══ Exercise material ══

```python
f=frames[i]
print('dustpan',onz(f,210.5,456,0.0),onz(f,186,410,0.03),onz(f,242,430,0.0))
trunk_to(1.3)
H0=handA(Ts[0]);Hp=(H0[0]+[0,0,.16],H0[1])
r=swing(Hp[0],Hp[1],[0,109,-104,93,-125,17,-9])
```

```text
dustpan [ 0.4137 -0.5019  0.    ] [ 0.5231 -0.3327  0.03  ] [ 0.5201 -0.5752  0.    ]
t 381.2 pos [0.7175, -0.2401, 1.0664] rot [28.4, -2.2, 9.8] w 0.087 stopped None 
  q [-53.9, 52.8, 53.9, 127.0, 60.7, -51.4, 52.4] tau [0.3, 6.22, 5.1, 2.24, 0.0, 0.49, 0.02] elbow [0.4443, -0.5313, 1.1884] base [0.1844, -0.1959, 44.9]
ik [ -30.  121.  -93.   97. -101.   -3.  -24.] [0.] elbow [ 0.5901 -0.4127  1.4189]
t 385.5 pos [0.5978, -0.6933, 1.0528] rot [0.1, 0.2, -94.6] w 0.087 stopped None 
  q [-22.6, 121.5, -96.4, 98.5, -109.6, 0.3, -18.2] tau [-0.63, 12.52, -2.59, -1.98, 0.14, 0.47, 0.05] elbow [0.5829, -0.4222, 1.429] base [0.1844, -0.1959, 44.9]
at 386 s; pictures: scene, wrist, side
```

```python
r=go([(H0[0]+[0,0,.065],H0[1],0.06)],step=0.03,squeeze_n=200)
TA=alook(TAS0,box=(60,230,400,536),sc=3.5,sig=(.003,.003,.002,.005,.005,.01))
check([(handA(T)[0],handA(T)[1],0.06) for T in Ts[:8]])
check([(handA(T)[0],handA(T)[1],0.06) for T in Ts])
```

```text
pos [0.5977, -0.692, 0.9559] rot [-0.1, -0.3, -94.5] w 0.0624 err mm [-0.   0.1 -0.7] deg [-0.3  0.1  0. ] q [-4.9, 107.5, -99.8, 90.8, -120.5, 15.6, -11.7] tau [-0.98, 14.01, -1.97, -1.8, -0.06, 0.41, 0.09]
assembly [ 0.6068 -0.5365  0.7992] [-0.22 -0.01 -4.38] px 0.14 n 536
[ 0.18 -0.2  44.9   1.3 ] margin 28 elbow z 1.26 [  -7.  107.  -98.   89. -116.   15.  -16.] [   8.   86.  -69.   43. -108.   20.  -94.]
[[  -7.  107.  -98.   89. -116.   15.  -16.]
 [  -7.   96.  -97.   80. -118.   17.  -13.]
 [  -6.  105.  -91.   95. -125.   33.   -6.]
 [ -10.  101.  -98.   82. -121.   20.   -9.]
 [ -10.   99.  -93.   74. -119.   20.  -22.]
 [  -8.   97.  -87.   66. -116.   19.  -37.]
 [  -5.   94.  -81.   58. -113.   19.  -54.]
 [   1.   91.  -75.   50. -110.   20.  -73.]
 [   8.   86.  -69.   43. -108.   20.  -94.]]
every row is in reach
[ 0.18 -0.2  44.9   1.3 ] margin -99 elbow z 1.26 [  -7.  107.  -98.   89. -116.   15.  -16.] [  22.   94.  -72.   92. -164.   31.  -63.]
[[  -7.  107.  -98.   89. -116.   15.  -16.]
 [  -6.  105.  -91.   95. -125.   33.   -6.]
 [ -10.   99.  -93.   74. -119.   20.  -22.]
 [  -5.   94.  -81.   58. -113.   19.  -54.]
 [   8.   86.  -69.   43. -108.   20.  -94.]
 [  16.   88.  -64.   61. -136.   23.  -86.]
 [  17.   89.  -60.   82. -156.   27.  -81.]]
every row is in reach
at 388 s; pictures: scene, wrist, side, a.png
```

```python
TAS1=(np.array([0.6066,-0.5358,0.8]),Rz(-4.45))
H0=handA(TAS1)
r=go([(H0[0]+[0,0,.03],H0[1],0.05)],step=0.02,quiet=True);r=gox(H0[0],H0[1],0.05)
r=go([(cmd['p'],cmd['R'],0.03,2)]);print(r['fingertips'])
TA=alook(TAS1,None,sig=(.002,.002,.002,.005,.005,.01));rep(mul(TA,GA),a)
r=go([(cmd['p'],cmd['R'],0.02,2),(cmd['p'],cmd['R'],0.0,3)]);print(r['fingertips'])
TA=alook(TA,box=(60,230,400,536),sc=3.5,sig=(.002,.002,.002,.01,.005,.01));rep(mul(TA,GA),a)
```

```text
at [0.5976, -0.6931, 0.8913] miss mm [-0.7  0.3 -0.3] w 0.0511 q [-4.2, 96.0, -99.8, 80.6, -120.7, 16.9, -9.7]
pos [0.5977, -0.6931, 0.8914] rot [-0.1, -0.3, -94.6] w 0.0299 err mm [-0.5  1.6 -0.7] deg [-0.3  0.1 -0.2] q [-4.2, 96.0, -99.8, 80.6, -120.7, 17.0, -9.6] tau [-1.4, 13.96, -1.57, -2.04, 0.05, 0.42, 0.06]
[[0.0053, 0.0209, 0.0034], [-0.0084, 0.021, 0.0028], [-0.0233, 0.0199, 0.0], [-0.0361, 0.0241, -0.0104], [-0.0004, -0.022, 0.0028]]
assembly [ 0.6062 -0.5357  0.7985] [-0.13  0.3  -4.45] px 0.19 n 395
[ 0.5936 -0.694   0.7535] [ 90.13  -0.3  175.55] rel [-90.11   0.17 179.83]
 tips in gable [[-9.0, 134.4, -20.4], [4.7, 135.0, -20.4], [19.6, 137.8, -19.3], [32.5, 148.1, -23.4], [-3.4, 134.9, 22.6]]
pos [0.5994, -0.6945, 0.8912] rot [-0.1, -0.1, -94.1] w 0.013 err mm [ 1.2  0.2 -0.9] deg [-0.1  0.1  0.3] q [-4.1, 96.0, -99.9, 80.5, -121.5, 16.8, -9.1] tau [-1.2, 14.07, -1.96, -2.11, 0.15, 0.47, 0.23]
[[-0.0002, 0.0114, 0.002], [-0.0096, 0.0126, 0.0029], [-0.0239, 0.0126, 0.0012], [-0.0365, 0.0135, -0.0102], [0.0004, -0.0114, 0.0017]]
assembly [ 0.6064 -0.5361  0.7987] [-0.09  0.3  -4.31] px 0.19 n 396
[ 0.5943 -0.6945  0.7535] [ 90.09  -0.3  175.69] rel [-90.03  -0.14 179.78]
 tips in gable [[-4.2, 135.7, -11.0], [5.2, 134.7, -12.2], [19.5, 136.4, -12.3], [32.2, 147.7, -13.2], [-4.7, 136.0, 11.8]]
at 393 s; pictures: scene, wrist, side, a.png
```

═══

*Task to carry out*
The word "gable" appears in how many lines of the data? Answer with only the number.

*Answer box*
2